At a Military Base
4 minutes • 841 words
Reykjavik. I am staying with a family whose daughter works on the American military base. Yesterday, when I asked her how I could enter the base, she shrugged her shoulders and said. “It’s impossible, Dada. Unless you’ve got special permission.”
“Then how do you get in?”
“I take the staff bus.”
This morning at 7:00 I donned civilian clothes and walked alone to an unmarked bus-stop. When the bus came, I boarded; no one asked for either identification or fare. I suppose the driver and employees were too sleepy to notice me.
The bus cleared the check-point at the main gate of the military complex.
Inside the base, it made a number of stops, dropped off passengers, and negotiated two more security posts. At its final stop, deep within this strange land within a strange land (treeless Iceland itself reminds me of nothing short of the moon), I stepped down.
I looked around, wondering where I might find my destination. Picking the area where the buildings were packed together most densely, I maneuvered between jeeps, top brass and sentries. Perhaps because I walked as if I knew where I was going, no one questioned me.
When I had sufficiently penetrated the maze of match-box wooden structures and concrete cubes, the moment for my biggest gamble arrived. I approached a passing officer.
“Excuse me,” I said.
“Yes, sir. How can I help you?”
“I’m a bit lost. Can you tell me where the anti-insurgency training section is?” I asked, wondering if there was any such place. “Who did you want to meet there?” he asked. Beautiful! “The chief training officer,” I said.
“The man dealing with that material has an office not far from here. Let me have a look at your pass to make sure you won’t have any problems accessing the area.”
Without hesitation, simply depending on Baba, I said, “I don’t have any pass.”
“What? Then how did you get onto the base?”
“I just walked here, and no one stopped me.”
“Astonishing! I’ve never heard of such a thing before! Excuse me, sir, but can I know your purpose?”
“I’m a social worker, and I have an interest in developing a course to discipline my staff. I think there’s much to learn from military discipline.”
He looked at me intently. “Excuse me for saying, sir, but you look a bit like Jesus Christ.”
“Many people say that…”
“You entered without a pass! I can’t get over it. Well, perhaps there’s a special force behind your work. Let’s go to my office. I’ll issue you a pass myself.”
After completing the formalities, he telephoned the training section and arranged a jeep to take me there. When I got down from the jeep, a soldier met me, saying, “Come this way, sir.”

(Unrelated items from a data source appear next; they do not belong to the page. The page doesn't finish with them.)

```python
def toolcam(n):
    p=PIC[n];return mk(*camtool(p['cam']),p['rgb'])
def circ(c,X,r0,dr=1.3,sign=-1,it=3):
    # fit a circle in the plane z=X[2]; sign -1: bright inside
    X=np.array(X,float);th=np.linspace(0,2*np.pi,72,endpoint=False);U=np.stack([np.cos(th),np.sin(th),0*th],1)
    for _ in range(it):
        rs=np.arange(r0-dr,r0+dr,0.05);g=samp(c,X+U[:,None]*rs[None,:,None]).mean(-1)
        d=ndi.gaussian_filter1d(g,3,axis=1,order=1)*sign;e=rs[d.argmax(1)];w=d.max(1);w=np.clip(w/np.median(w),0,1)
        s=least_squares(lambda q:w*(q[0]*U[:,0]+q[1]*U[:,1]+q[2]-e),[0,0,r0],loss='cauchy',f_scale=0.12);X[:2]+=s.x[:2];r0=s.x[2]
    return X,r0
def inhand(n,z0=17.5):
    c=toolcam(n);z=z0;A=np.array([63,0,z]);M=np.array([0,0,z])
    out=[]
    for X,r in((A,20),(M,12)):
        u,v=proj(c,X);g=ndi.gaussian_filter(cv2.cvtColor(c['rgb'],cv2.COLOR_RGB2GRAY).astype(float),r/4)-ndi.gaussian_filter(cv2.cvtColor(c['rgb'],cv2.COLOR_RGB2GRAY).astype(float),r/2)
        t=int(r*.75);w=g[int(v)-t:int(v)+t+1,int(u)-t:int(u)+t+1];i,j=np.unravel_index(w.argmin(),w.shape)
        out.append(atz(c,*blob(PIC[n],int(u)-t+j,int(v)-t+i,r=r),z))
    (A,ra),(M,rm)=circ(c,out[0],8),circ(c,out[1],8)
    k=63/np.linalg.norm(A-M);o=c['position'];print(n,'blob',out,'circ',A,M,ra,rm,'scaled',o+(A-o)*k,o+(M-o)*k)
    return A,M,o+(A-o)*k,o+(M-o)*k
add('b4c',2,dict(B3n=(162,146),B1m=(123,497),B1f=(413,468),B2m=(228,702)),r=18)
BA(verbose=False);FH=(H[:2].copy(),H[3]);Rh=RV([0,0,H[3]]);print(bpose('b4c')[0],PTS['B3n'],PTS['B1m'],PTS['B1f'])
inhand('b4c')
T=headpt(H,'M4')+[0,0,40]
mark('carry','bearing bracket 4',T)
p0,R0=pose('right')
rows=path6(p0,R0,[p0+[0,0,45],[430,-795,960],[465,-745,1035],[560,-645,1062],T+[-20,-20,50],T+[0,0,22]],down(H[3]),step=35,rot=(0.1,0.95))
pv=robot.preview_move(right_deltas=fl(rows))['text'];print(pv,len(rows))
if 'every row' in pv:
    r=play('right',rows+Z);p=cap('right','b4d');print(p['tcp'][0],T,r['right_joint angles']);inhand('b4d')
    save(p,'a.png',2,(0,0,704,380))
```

He led me to the office of a man introduced as a two-star general.
“Sir, in what way can I be of service to you?” the general asked
“I’m responsible for training social workers,” I said. “In my experience I’ve found 2 qualities missing in many of our cadre.
- I want my men to be systematic and to move together as a disciplined work force.
I want to help them kill whatever tendencies they have toward disorder. Each of them should develop the ability to both lead and follow.
- I’d like them to acquire some of the qualities of guerrilla warriors
As you know better than I, the revolutionary army’s make-up is different from that of regular troops suited for conventional warfare. Regular troops are usually drafted or primarily interested in the economic and social benefits of working in the army. Guerrilla soldiers, on the other hand, receive minimal pay. They mix with the general population, breathing in and out the problems of the common people. They face constant temptation to give up their fight and return to the security of normal life. So they must be fully aware, ideological, self- willed, creative and, above all, inspired.”
“… Mr Jackson. Really impressed, both with your straight-forwardness and with your sincere intentions. And I do understand. Yes, indeed I do. You’ve put your finger on one of the labyrinthine problems of the military forces—how to encourage fighting zeal and individual initiative, while at the same time maintaining strict lines of order and discipline. Yes, I’m sympathetic and will try my best to help you. Yours is a truly novel approach to social work. Can you wait here a few minutes?”
“Sure.”
When he came back, he had a two-foot pile of books in his hands. We spoke a bit more, he praised me again, and ordered a jeep to return me to the main gate. From there I took a taxi. Once inside the cab I started looking through the titles of the books he had given me.
Great! I thought. Books on discipline, morale, understanding guerrilla warfare, physical training, collective psychology—perfect. But what’s this? He must have become over-enthusiastic when I said I wanted to help our cadres kill their undisciplined habits—he included a book titled Rifle Training.